You can apply through the online system or you can apply through the paper process.
If you apply through the online system, click here and follow the instructions.
If you choose the paper process, here are the steps:
Step 1. Prepare the Application
Fill out all the forms listed below:
- Provincial Forms
- Federal Forms
- IMM 7000 – Application for Permanent Residence: Guide for Provincial Nominees
- IMM 0008 – Generic Application Form for Canada
- IMM 0008DEP – Additional Dependants/Declaration Form
- IMM 0008 SCHEDULE 4 – Schedule 4: Economic Classes: Provincial Nominees
- IMM 5669 – Schedule A Background/Declaration
- IMM 5406 – Additional Family Information
- IMM 5409 – Statutory Declaration of Common-law Union
- IMM 5476 – Use of a Representative
- IMM 5562 – Supplementary Information Your Travels
- IMM 5604 – Separation Declaration for Minors Travelling to Canada Statutory
- IMM 5690 – Document Checklist
You can use the checklist to ensure you have enough documents and forms.
Step 2. Submit the application
After completing the forms, you then send the forms plus the evidence of application fee payment of CAD$250 (can be bank draft, certified cheque) to:
Office of Immigration and Multiculturalism
Advanced Education, Skills and Labour
Confederation Building, West Block
P.O. Box 8700, St. John’s, NL A1B 4J6
Step 3. Nominated & Apply for PR
If the application is approved, the applicant will receive a nomination. Next, you apply for permanent resident through the Provincial Nominee Program (PNP) paper-based process. Read the Document Checklist Permanent Residence – Provincial Nominee Class and Quebec Skilled Worker to prepare documents that must accompany your application to Refugees and Citizenship Canada (IRCC). You then send all your documents to the Centralized Intake Office (CIO) – Sydney.
Immigration, Refugees, and Citizenship
Provincial Nominee Class
Centralized Intake Office
PO BOX 1450
Step 4. Become a Canadian Permanent Residence
If you are approved for permanent residence, you will receive:
- Confirmation of Permanent Residence (COPR)
- A permanent resident visa (if you’re from a country that requires a visa).
- Letter with important information about your COPR and other requirements.
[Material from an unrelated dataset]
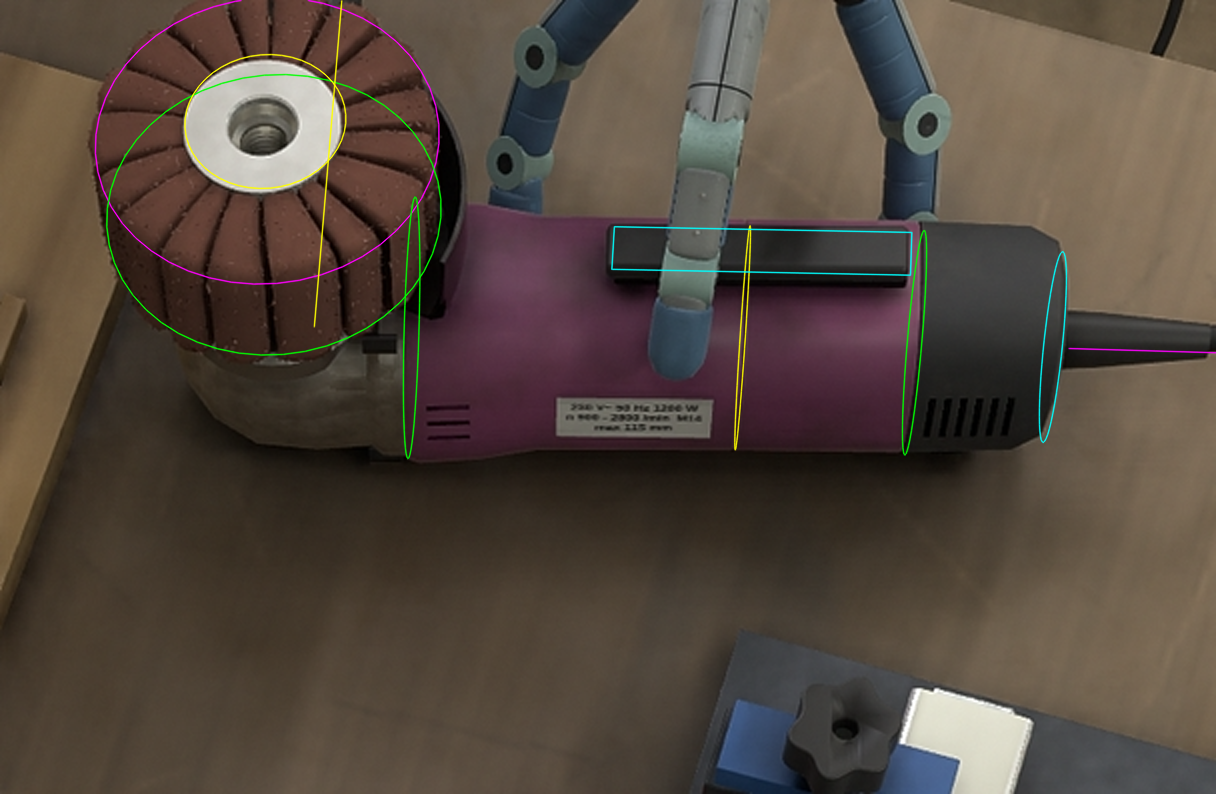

- If you have already been in Canada, you have to make an appointment to IRCC office or border crossing entry to ensure your information is valid, and you are still eligible for permanent residence. Besides, you info your mail so that you can receive a permanent resident card (PR card).
- If you have not been to Canada yet, then when you arrive in Canada, you will meet an officer from the Canada Border Services Agency (CBSA). He or she will check your passport, your COPR, your information to make sure you are eligible to immigrate to Canada.
Besides the amount you have to pay for the Permanent Residence process, you have to pay the additional fee for NLPNP to complete your nomination:
- Application for NLPNP, CAD$250.
- Your application with right of permanent residence fee (include spouse/partner or not): $CAD 1,040
- Your application without right of permanent residence fee (include spouse/partner or not): $CAD 550
- If you include dependent child: $CAS 150 per child
- Biometrics (if you have not done before): $CAD 85 per person, maximum $CAD 170 for family
- Medical checkups
- Language tests
- Police certificate
- Other fees
How long does it take?
The approval for the YNP application can process for a month. Processing for permanent residents can last up to 19 months including the time for biometrics to receive the outcome. In total, it takes a maximum of 20 months to complete the whole application. Besides, you can experience delays if:
- Your photocopies of the documents are unclear.
- Verification of your information and documents takes more time than expected.
- A medical condition that may need more tests or consultations.
- A criminal or security problem.
- Consultation is needed with other offices in Canada and abroad.